My Sunday school class is studying Deborah in Judges chapter 4. What is the Jewish wisdom concerning her relationship with Barak? Some say Barak was a coward and others say he respected her opinion as judge and connection to God as prophetess to lead them to victory.
I personally sensed he challenged her leadership skills and ability to actually “fight” a battle and not just declare one and send him off into it. What was the role of women in combat? I could not find an instance of women fighting battles.
Mary K.
Dear Mary,
Have you ever played the game “I Spy” with a young child? You might say, “I spy with my little eye something red that rhymes with boat,” and the child delightedly shouts out, “Coat – my red coat!” The game works because the child can picture the color red and can see his coat. Your words bring concrete images to his mind.

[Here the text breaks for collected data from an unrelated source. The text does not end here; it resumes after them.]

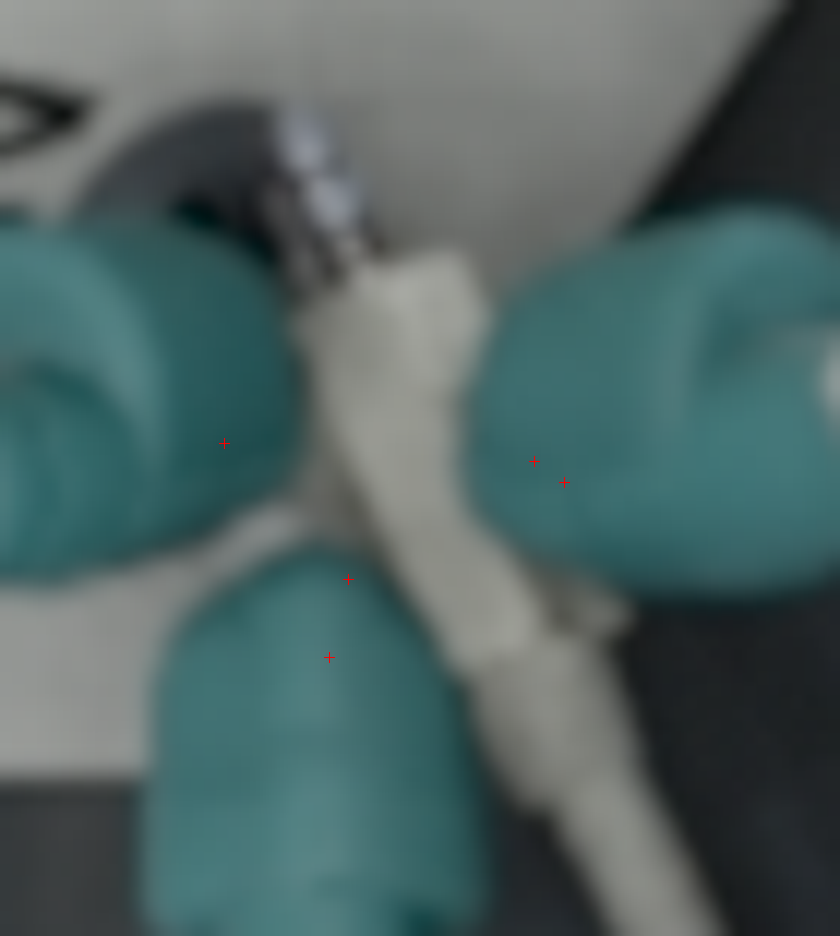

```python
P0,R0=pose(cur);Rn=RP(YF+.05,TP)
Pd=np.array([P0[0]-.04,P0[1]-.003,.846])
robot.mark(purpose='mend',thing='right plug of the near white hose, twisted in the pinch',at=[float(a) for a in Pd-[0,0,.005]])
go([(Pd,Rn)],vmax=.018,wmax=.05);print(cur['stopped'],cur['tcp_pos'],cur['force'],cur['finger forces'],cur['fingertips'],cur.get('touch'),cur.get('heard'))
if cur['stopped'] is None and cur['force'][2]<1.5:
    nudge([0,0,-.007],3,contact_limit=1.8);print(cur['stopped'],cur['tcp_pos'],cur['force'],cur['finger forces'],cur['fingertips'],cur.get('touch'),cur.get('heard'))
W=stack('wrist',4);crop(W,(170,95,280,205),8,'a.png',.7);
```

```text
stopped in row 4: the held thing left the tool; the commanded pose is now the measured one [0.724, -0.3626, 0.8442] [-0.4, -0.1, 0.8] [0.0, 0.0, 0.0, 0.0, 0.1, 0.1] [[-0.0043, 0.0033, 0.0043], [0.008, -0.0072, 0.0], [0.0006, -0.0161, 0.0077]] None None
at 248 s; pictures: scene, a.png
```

When we read the Bible at a young age, we do many art projects and see drawings in books that attempt to bring the Bible to life. Whether it is a picture of Adam and Eve in the Garden or the Israelites crossing the Red Sea on their way out of Egypt, we picture the events as if they were featured in a modern magazine or an online video. That is well and good for children, but too many of us don’t make the switch as adults to recognizing that this is not the role of the Bible. It is not a history book or a chronicle of events (even though the events did take place). It is a guidebook to running our own lives. Anything that is mentioned is there for our edification, while many historical events that took place are missing because they contain no guidance for us. Attempting to concretize the words of Scripture visually, takes us down the wrong path.
In the case you mention, ancient Jewish wisdom provides a variety of perspectives that, taken together and integrated, give us guidance for dealing with enemies, for the interaction of men and women, and for leadership, among other things. Trying to analyze Deborah and Barak as we might explore the psychology and connection between two historical or fictional characters is a mistake.

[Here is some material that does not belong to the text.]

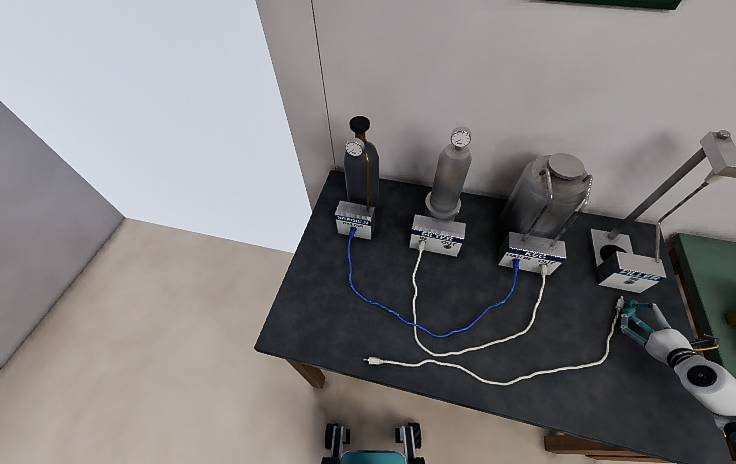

Israel was under terrible subjugation during that period of the book of Judges as a result of having departed from the Godly path. While Deborah’s greatness is uncontested, Barak’s is not. His lack of masculine leadership led to a vacuum that Deborah filled. While that worked in the short term, we see that after that era, subsequent judges were not as great as earlier ones had been. The nation is on a downward spiral, with occasional upticks.

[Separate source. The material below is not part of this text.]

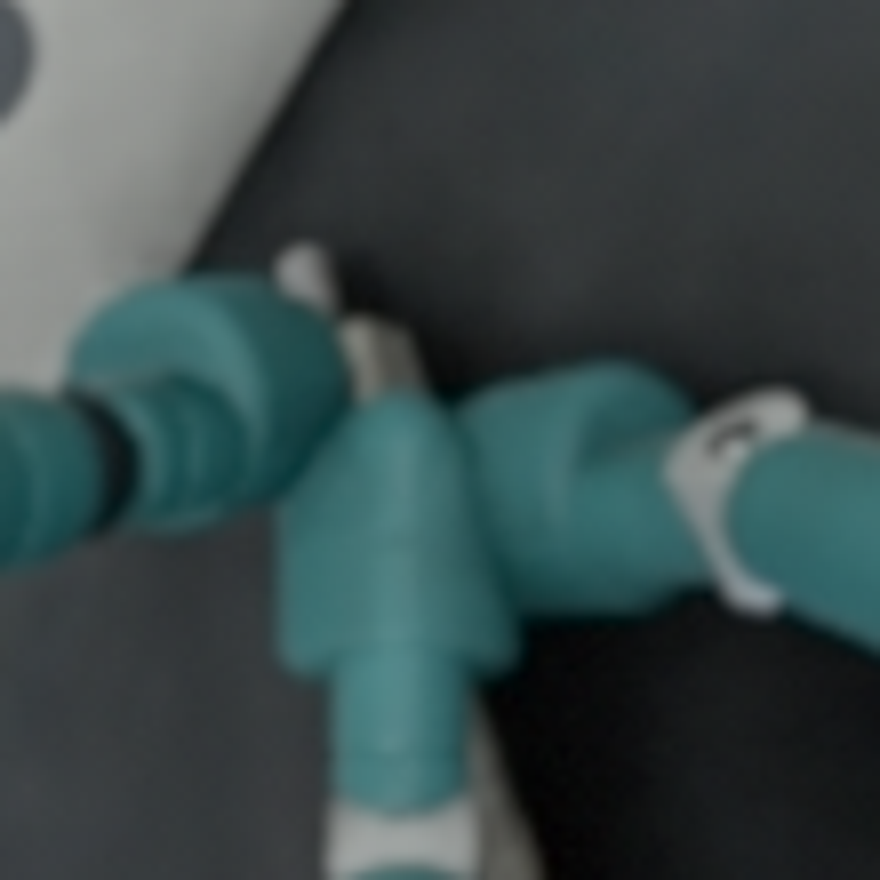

That Bible chapter is not there to teach us whether women should be in combat. Ideally not, but in an emergency, you do what you have to do. The question for us is more a case of what consequences come from abandoning God, what years of oppression do to a culture, what the effect is on society when men and women’s roles are treated as interchangeable, and what happens to men when they cease being masculine. All these are subjects which we still need to understand millennia after Deborah and Barak.